A Poisson multi-Bernoulli mixture filter for coexisting point and extended targets

TL;DR

This paper introduces a Poisson multi-Bernoulli mixture filter capable of simultaneously tracking point and extended targets, with derivations for general measurement models and efficient approximations, validated through simulations.

Contribution

It develops a novel PMBM filter for coexisting point and extended targets, including a computationally efficient PMB approximation and a unified filtering recursion.

Findings

The filters effectively track mixed target types in simulations.

The PMB approximation reduces computational complexity.

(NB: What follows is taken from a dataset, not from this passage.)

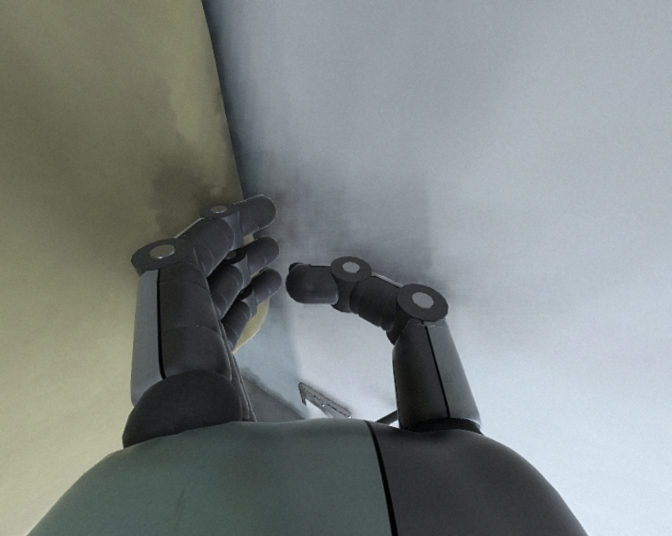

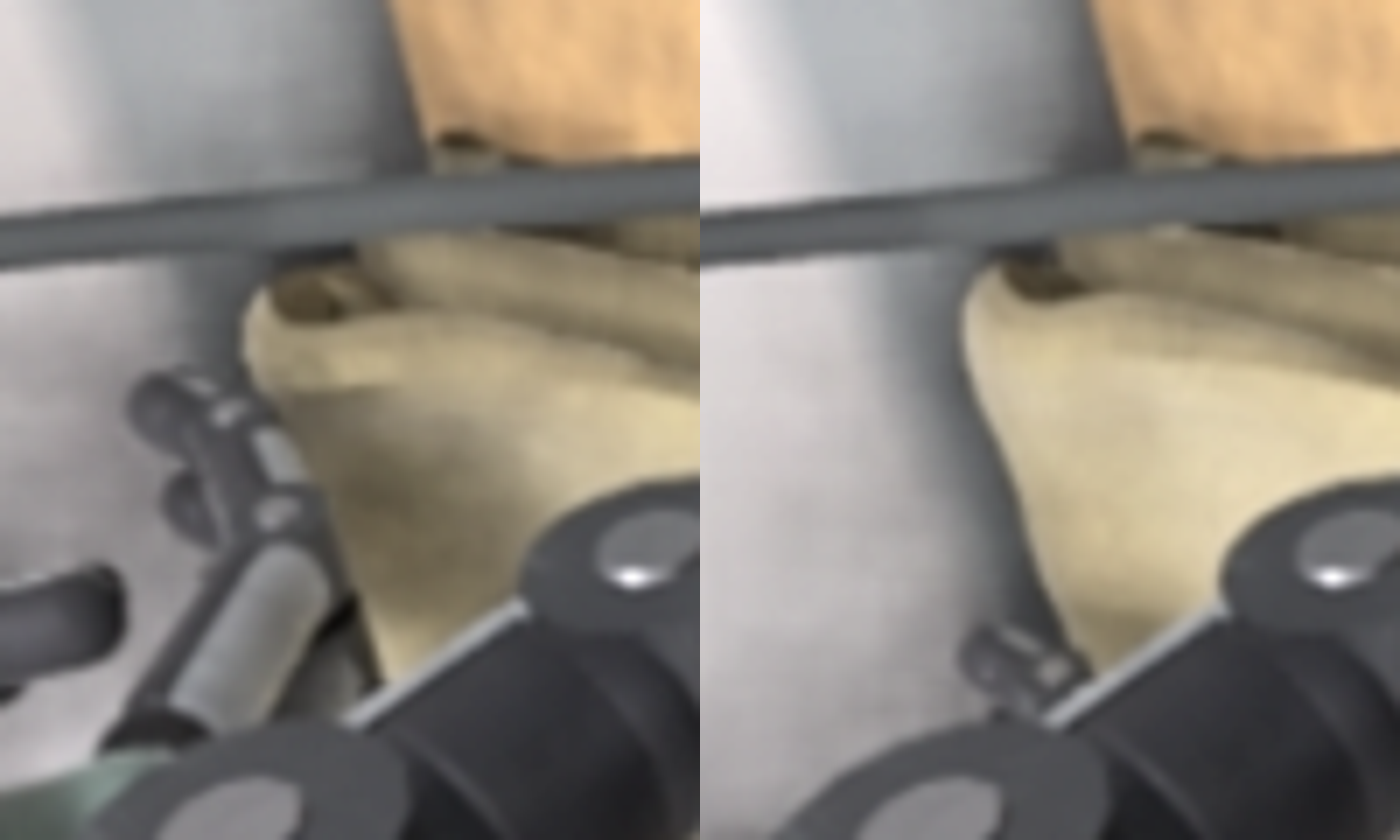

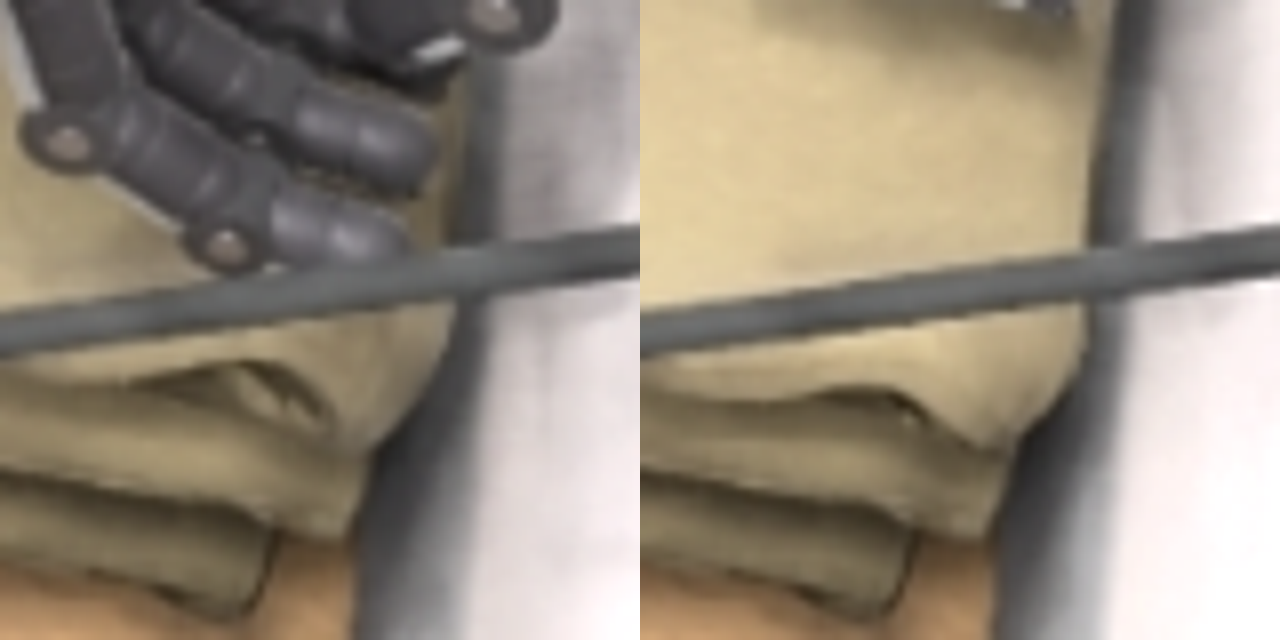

The proposed methods handle general measurement models.

Abstract

This paper proposes a Poisson multi-Bernoulli mixture (PMBM) filter for coexisting point and extended targets, i.e., for scenarios where there may be simultaneous point and extended targets. The PMBM filter provides a recursion to compute the multi-target filtering posterior based on probabilistic information on data associations, and single-target predictions and updates. In this paper, we first derive the PMBM filter update for a generalised measurement model, which can include measurements originated from point and extended targets. Second, we propose a single-target space that accommodates both point and extended targets and derive the filtering recursion that propagates Gaussian densities for point targets and gamma Gaussian inverse Wishart densities for extended targets. As a computationally efficient approximation of the PMBM filter, we also develop a Poisson multi-Bernoulli (PMB) filter for coexisting point and extended targets. The resulting filters are analysed via numerical simulations.